O nome do grupo se refere à Revolta do Acaju, que abalou a Ilha Furn colônia da coroa britânica em território brasileiro no século 18, hoje conhecida como Ilha do Bananal. O som é um tanto inclassificável, como eles mesmo dizem no site oficial da banda www.moveiscoloniaisdeacaju.com.br : Nossa música é difícil de classificar, mas fácil de gostar! . É uma mescla de sons e permitam-me usar uma perfeita qualificação para o grupo feita pelo jornalista Hélio Franco (Correio Braziliense, 13 de maio 2005): eles são como um liquidificador inteligente, se utilizam de uma infinidade de gêneros e ritmos sem, no entanto, exalar aquele ecletismo premeditado . Uma ótima definição também é feita por André Abujamra que escreveu o release do disco: Essa banda é uma mistura de Kusturica com Hermeto, um pouco de Cuba com macarrão, um pouco de paulista sendo de Brasília, um pouco de Brasília sendo do Brasil, um pouco do mundo sendo da Terra, e por que não um pouco de Karnak com Los Hermanos, um pouco de Pato Fu com amendoim, um pouco de móveis com cabelo, um pouco de sorte com pensamento, um pouco de dor com amor, um pouco de solidão com quarto e sala com fiador, Gorbachev com Copacabana, Samba de russo, Pagode de cego com Tom Waits, se fosse Teatro seria Tadeus Kantor, se fosse foto seria do Rodchenko, se fosse esquilo não sambaria .
Tem uma história curiosa que Abujamra também conta no texto.
Um dia de sol recebi um telefonema estranho:
Por favor aqui é do Móveis Coloniais de Acaju.
Desculpa, eu já tenho móveis, eu respondi.
Não, aqui é uma banda de Brasília.
Sério? Então já gostei do som! Com esse nome o som deve ser bom.
Pronto.
Conheci os caras, quero produzir& até que a vida me levou para o México fazer trilha de cinema. Que pena&
Pena nada, os caras fizeram um puta CD.
Daí sobrou de eu escrever.
André finaliza: eles apenas são uma grande Banda com um grande som!
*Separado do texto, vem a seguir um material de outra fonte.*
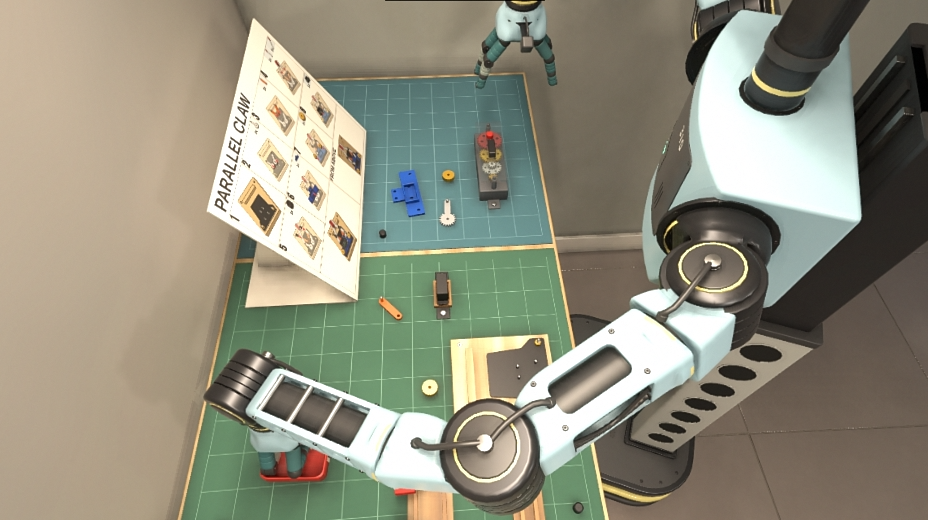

O Móveis Coloniais de Acaju passou por Curitiba com destaque no Curitiba Rock Festival de 2005. Agora é só provar, testar, ouvir, e gostar. Realmente é fácil gostar! Boa semana e até a próxima...
Para ir:
Festa da XXIV Oficina de Música de Curitiba com Maria Faceira Orquestra de Gafieira
Data: 13 de janeiro de 2006 (sexta-feira)
Horário: 23h
Local: Sociedade Bailalá (antiga Treze de Maio) Rua Clotário Portugal, 274
Ingressos: R$ 5,00 (para a comunidade e alunos da Oficina de Música)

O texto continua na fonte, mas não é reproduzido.